Kim Pyung-Wha, Choe Seon, Han Kyungsun, Yang Changsop, Lee Jinbok, Kim Sungha, Shin Minseop
Clinical Medicine Division, Korea Institute of Oriental Medicine, Daejeon, Republic of Korea.
Division of Biomedical Informatics, Seoul National University College of Medicine, Seoul, Republic of Korea.
J Pharmacopuncture. 2021 Jun 30;24(2):76-83. doi: 10.3831/KPI.2021.24.2.76.

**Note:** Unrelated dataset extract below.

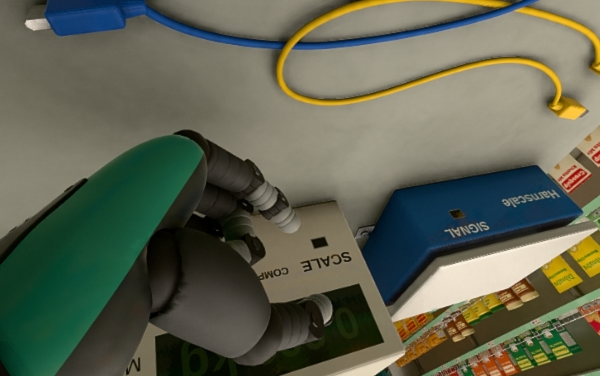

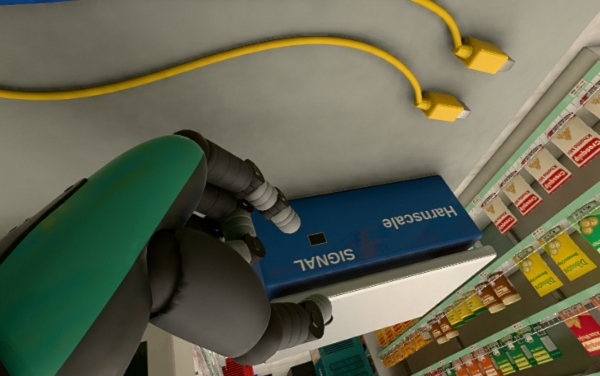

While carpal tunnel syndrome (CTS) is the most common entrapment neuropathy affecting the wrist, resulting in substantial physical, psychological, and economic effects, there is no gold standard therapy for CTS. In this case series study, we aimed to report CTS patients treated with Pharmacopuncture (CSP) and electroacupuncture (EA) showing improvements in their symptoms, and the combinatorial effects of CSP and EA. We collected medical records of CTS outpatients who received CSP and EA at Chuk-u Acupuncture & Moxibustion Korean Medicine Clinic from August 2017 to September 2018. The outcome measures were the visual analog scale (VAS) for pain, paresthesia, the Korean version of the Boston carpal tunnel questionnaire (K-BCTQ) score, and changes in nocturnal pain, Tinel sign, and Phalen's test. We included patient satisfaction at the completion of all treatments. 17 patients were included for this case series study. After treatment, VAS for pain decreased significantly from 50.41 ± 16.19 to 9.59 ± 9.46, VAS for paresthesia also decreased significantly from 63.50 ± 11.49 to 14.75 ± 12.97, and K-BCTQ symptom severity scale decreased from 2.48 ± 0.68 to 1.89 ± 0.70 (all p < 0.001). Nocturnal pain, Tinel signs, and Phalen's test showed improvements after all the treatments. All the patients reported favorable overall satisfaction with the treatments, and 69.23% wanted future pharmacopuncture treatments if CTS recurred. No complications were detected. The combination of CSP and EA could be an effective and safe option in treating CTS.
虽然腕管综合征(CTS)是影响手腕的最常见的卡压性神经病,会对身体、心理和经济造成重大影响,但目前尚无治疗CTS的金标准疗法。在本病例系列研究中,我们旨在报告接受药针疗法(CSP)和电针疗法(EA)治疗后症状有所改善的CTS患者,以及CSP和EA的联合效果。我们收集了2017年8月至2018年9月在忠武针灸韩医诊所接受CSP和EA治疗的CTS门诊患者的病历。观察指标包括疼痛、感觉异常的视觉模拟量表(VAS)、波士顿腕管问卷韩文版(K-BCTQ)评分,以及夜间疼痛、Tinel征和Phalen试验的变化。我们纳入了所有治疗结束时的患者满意度。本病例系列研究共纳入17例患者。治疗后,疼痛VAS评分从50.41±16.19显著降至9.59±9.46,感觉异常VAS评分也从63.50±11.49显著降至14.75±12.97,K-BCTQ症状严重程度量表从2.48±0.68降至1.89±0.70(所有p<0.001)。所有治疗后夜间疼痛、Tinel征和Phalen试验均有改善。所有患者对治疗的总体满意度良好,69.23%的患者表示如果CTS复发,希望未来接受药针治疗。未发现并发症。CSP和EA联合使用可能是治疗CTS的一种有效且安全的选择。